大通りに出てしばらく真っ直ぐ歩き、高速道路の高架の下に入る道を曲がり道なりに行く。ここまで少し速足で三十分ほどが経過しており、二人はそろそろ蛍の光が流れ出す、目当ての図書館にたどり着いた。
「平日は七時まで、土日と祝日は五時まで。月曜日が休館日だ」
「今日は?」
「火曜日。本返しに行ってくるから、好きな本見繕っといて」
低い声でそう言って、狩人は返却カウンターに本を返しに行く。
好きな本、って言われてもね。吸血鬼は読めない文字だらけの館内を見回した。あっちは本の大きさ的に新聞とか雑誌、たぶんこっちは絵が多くて本棚の背が低いから子供向けだろう、あっ漫画があるんだ、なんか一冊続き物じゃないやつ借りよう、へー日本語以外の本もあるんだ、いやあいつに取り入るなら日本語を学習した方がいい、それなら料理の本があるといいんだが、たぶんあっちだろう、いやこっちは全部わからん、ああこんなところに普通の本のふりして聖書が置いてあるコーランの解説書もだ死者の書も置いてある何でも揃ってるなさっさと通り抜けよう、よくわからん単語がたくさん並んでいるからここは多分小説だろう、目当ての料理の本はカウンターの近くにあったか、専門的な本程奥にあるのかなるほどな、ここを楽しむならもう少し文字が読めるようになった方がいいだろう、頑張ろう。吸血鬼は蛍の光が流れる館内を十分ほど、まんまと楽しんでいた。
「あ、いた。この本、僕のおすすめ」
「じゃその本も借りる」
吸血鬼は本を返して来た狩人のほうを見ずに答えた。後で振り返って確認したが、狩人が差し出したのは料理絵本である。表紙に描かれたクッキーを作るらしい。
「そういや、いいのか? お前の借りる分が少なくなる」
「いいんだよ。僕は今までにいっぱい借りたし。それに君の借りた本を読んでみたいし」
プライバシーも何もあったものではない。カウンターの向かいに掲げられた『図書館の自由に関する宣言』はぎょっとしたが、利用者同士の話を盗み聞きしたのも悪いと思ったので黙っていた。

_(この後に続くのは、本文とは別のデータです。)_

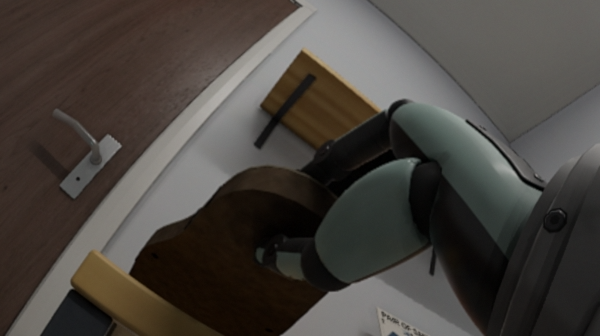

あっちのカウンターで本を借りたり返したりする、と狩人は吸血鬼に説明した。この説明でわかってくれると、狩人は吸血鬼にある程度の理解を期待していた。その通り、吸血鬼は理解していた。彼の倫理の中で生きなければ、己はこれから一年も生きてはいられまい。
狩人がおすすめした児童書数冊と、手軽と謳う料理の本一冊、狩人が借りたがっていた難しそうな本を借り、早々に図書館を去った。行き来の時間のほうが長くついた。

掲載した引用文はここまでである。